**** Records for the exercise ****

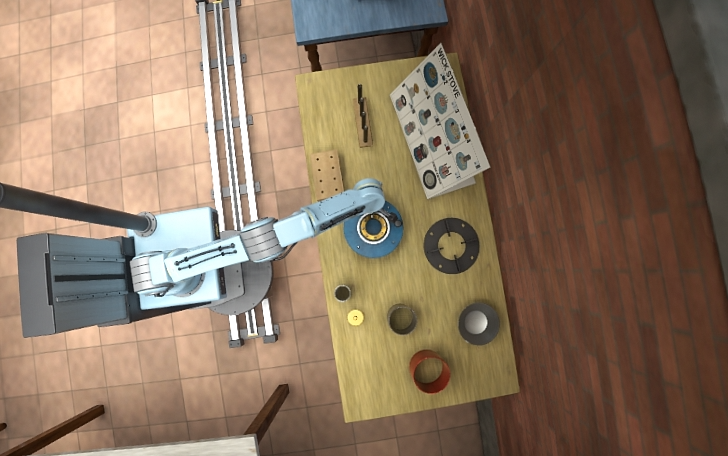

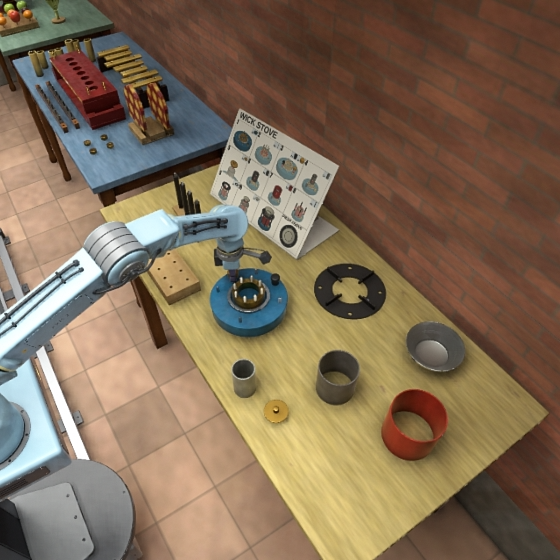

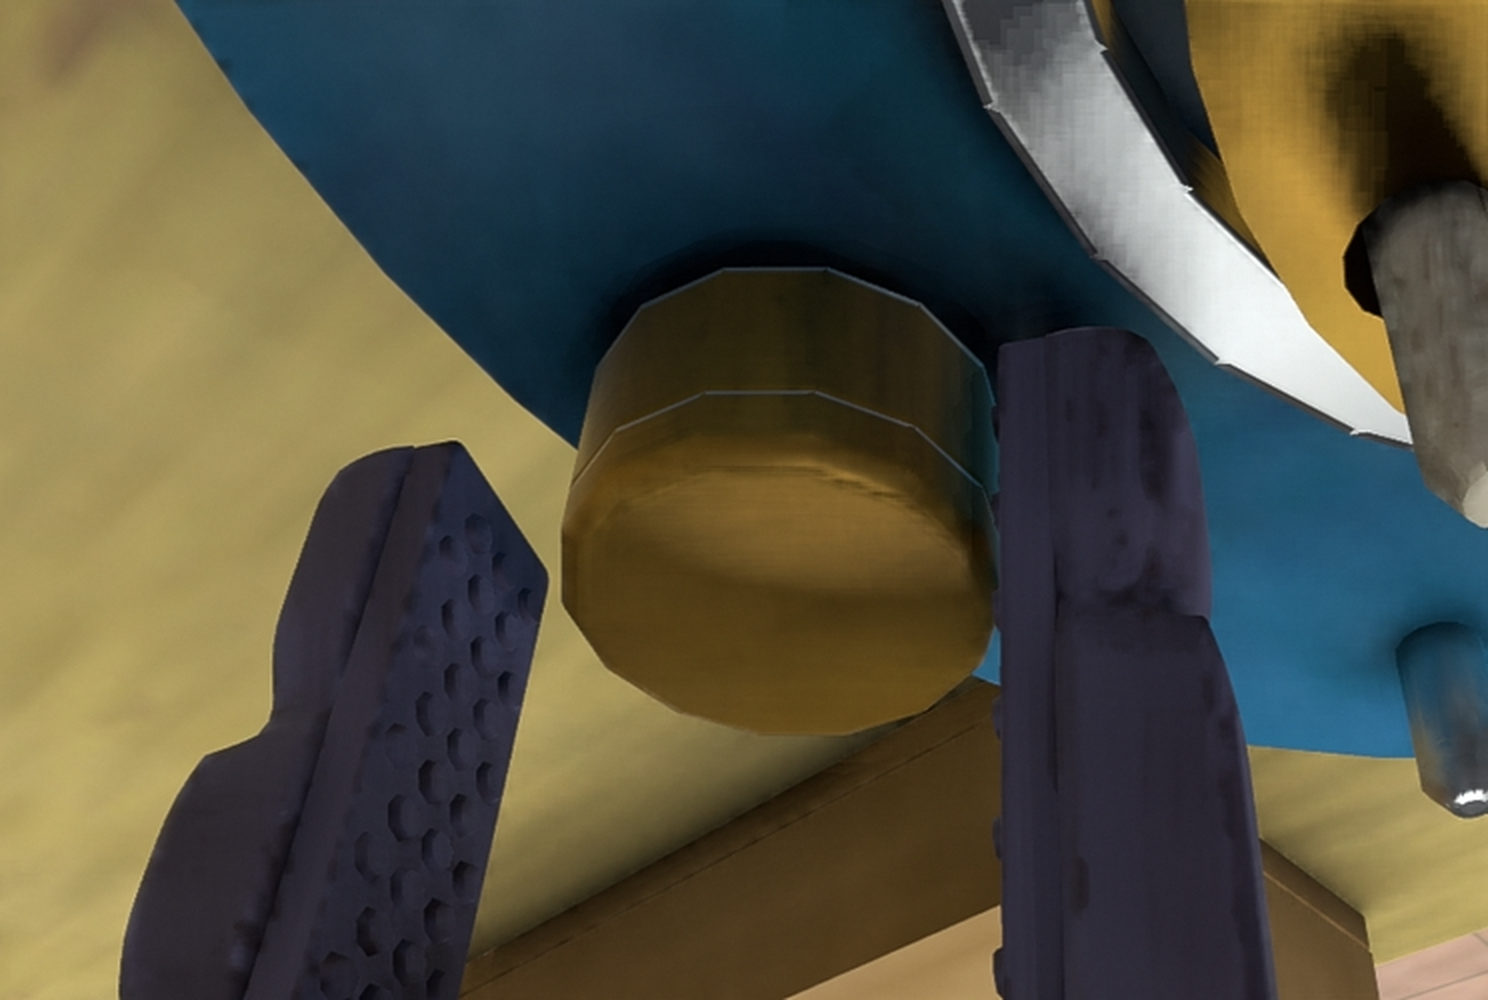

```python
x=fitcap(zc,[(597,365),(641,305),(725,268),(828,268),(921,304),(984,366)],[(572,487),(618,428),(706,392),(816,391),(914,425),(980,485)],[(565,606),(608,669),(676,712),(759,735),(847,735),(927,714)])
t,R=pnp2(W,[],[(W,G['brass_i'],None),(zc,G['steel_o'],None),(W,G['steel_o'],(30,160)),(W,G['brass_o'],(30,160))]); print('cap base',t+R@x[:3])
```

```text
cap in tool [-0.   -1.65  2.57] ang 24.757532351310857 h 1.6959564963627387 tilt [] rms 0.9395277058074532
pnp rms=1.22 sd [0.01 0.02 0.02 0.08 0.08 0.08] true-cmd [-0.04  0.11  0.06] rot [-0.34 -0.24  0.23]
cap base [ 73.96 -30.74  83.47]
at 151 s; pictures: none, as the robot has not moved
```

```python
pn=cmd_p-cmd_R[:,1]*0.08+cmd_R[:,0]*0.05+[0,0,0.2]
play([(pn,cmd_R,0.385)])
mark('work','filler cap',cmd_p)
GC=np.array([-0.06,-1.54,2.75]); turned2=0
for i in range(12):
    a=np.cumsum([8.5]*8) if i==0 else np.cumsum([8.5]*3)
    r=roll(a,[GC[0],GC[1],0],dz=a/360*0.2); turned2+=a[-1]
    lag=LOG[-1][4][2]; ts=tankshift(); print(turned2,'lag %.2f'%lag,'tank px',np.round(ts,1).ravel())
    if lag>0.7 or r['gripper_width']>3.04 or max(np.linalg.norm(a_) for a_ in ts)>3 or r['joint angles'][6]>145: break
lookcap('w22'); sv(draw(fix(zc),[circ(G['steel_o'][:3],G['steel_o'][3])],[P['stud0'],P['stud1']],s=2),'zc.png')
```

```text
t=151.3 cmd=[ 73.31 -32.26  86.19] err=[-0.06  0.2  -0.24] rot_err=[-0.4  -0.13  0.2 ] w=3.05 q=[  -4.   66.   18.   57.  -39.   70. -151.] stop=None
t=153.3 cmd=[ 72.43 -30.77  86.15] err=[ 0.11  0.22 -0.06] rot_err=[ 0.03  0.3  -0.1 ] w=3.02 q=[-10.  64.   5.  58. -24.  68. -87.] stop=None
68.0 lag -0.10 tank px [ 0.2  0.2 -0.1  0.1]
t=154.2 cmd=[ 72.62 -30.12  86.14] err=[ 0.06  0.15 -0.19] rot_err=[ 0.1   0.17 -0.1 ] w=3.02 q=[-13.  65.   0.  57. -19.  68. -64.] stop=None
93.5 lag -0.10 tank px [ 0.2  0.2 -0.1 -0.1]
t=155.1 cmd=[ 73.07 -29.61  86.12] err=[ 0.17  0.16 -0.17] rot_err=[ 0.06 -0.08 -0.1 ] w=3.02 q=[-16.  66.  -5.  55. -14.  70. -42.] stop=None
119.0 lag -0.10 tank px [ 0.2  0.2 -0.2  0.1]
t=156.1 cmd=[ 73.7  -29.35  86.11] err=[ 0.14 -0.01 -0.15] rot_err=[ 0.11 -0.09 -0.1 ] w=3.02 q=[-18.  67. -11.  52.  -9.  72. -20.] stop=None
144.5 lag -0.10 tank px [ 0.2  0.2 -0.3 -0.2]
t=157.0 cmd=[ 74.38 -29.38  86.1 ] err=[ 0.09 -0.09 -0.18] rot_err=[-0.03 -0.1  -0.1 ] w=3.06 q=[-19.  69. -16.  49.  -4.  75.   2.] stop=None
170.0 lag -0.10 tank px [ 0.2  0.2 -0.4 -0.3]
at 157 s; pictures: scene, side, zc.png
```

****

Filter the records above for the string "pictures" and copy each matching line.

at 151 s; pictures: none, as the robot has not moved
at 157 s; pictures: scene, side, zc.png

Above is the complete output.